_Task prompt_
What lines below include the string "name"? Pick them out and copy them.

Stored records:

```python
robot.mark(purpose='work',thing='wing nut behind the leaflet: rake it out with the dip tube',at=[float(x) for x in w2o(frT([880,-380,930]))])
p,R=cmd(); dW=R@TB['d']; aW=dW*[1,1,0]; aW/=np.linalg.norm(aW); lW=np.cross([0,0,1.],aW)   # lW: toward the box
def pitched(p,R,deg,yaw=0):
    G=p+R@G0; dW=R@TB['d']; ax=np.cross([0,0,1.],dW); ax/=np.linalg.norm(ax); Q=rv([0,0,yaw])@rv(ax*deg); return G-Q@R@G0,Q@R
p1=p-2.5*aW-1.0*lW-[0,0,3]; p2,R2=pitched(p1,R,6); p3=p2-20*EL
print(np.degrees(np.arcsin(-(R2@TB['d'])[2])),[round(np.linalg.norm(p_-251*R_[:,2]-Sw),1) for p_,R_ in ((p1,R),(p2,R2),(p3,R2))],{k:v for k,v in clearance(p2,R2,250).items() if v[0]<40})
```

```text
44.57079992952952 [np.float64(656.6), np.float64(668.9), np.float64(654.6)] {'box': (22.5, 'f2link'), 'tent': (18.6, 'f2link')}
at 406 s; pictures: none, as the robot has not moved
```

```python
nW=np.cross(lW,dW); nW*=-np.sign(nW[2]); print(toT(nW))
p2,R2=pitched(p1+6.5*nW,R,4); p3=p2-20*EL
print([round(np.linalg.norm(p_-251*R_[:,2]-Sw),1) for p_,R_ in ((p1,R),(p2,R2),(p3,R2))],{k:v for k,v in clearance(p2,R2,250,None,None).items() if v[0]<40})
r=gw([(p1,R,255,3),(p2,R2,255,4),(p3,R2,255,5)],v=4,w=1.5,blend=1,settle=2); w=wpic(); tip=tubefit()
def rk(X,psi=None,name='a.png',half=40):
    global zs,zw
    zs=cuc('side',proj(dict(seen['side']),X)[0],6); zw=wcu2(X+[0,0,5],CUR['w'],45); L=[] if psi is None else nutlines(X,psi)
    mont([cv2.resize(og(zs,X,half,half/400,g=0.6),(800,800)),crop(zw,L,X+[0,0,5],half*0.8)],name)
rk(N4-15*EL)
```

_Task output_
def rk(X,psi=None,name='a.png',half=40):
    mont([cv2.resize(og(zs,X,half,half/400,g=0.6),(800,800)),crop(zw,L,X+[0,0,5],half*0.8)],name)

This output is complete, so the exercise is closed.